Homeless Families on the Rise

By Dr. Chad Audi

Recently, I wrote about the U.S. government’s new comprehensive plan to end homelessness among veterans, children, youth and families. Now comes word from the U.S. Department of Housing and Urban Development (HUD) that the number of families staying in homeless shelters increased by nearly 40,000 from 2007 to 2009. The total number of homeless families — identified in the report as at least one adult and one minor child — stood at about 170,000 last year. And unfortunately, it looks like the numbers will continue to grow this year.

A sinking economy resulting in long-term unemployment and foreclosures is primarily to blame. At the Detroit Rescue Mission Ministries (DRMM), we have seen a 30 percent increase in requests for our services this year. We’ve provided emergency shelter to nearly 3,200 individuals over the past year, treated more than 900 men and women for substance abuse, and placed almost 680 homeless people in transitional housing. In all, DRMM impacted the lives of 5,508 people through our programs this year. And the year’s not over yet.

It’s particularly heartbreaking to see children affected by homelessness. They are innocent and have no say in their families’ financial situation. DRMM provides housing for teen mothers and their children, as well as substance abuse treatment for women with children. We have preventative activities for kids, including a summer camp, aimed at keeping them from going down a path that could lead to homelessness in the future.

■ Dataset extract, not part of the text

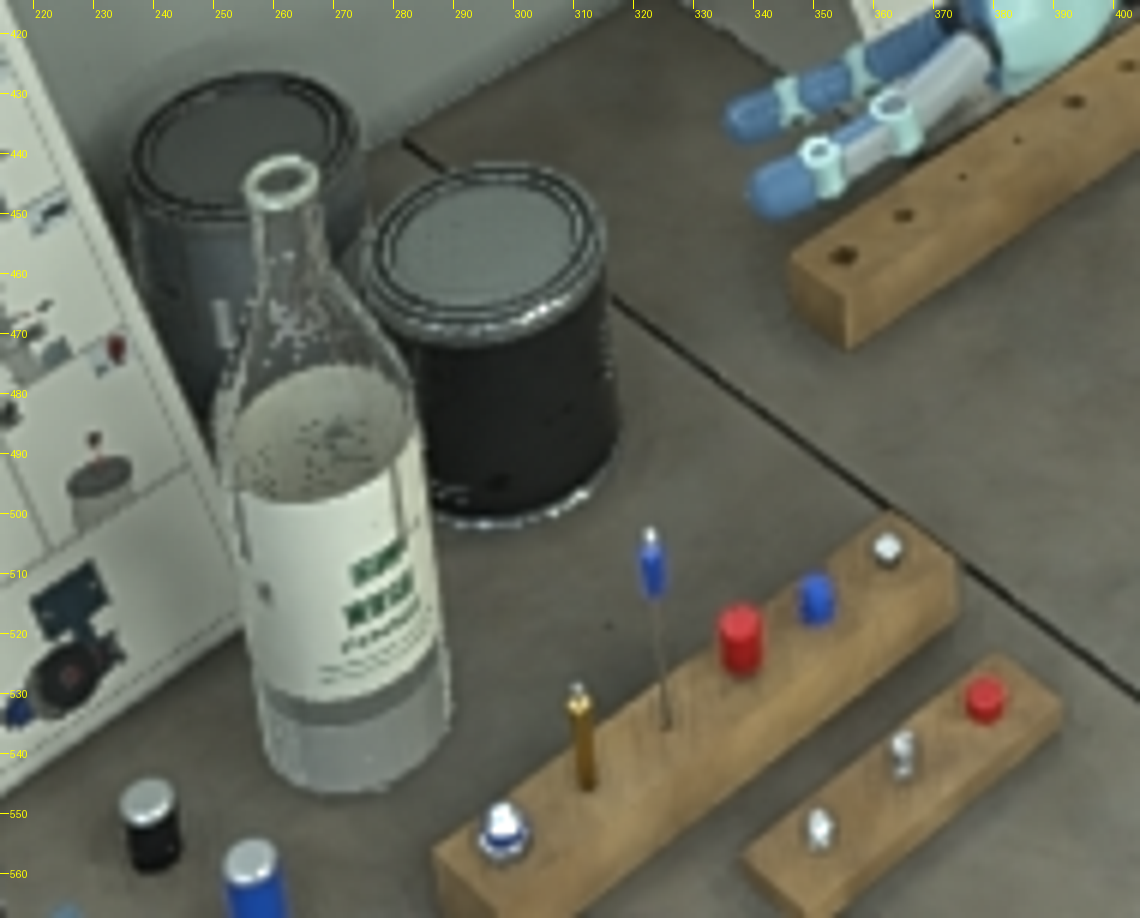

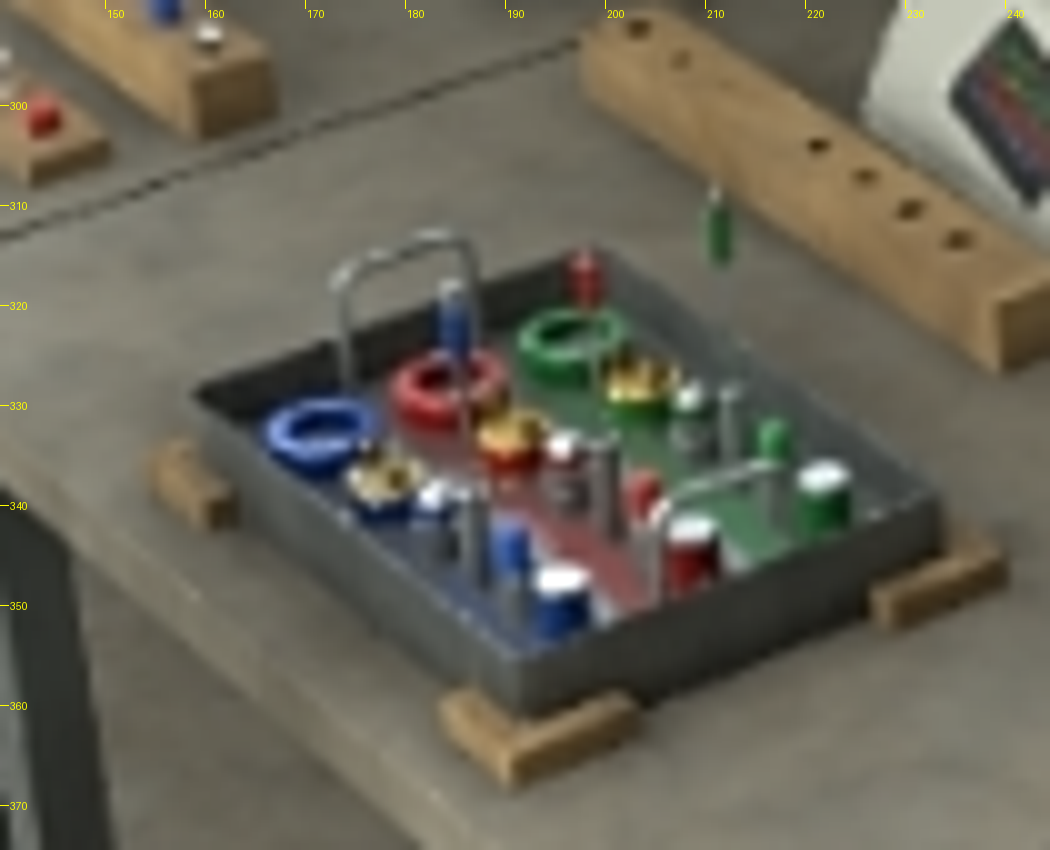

Last year, the federal government made $1.5 billion available to states through the Homeless Prevention and Rapid Re-Housing Program. The funds are being used to help keep families in their homes or to get them back in one quickly if they lose their house. The Obama administration’s new homeless strategy, “Opening Doors,” outlines collaborations between federal, state and local agencies to end homelessness among families by 2020. We’ll all need to work together to make this a reality.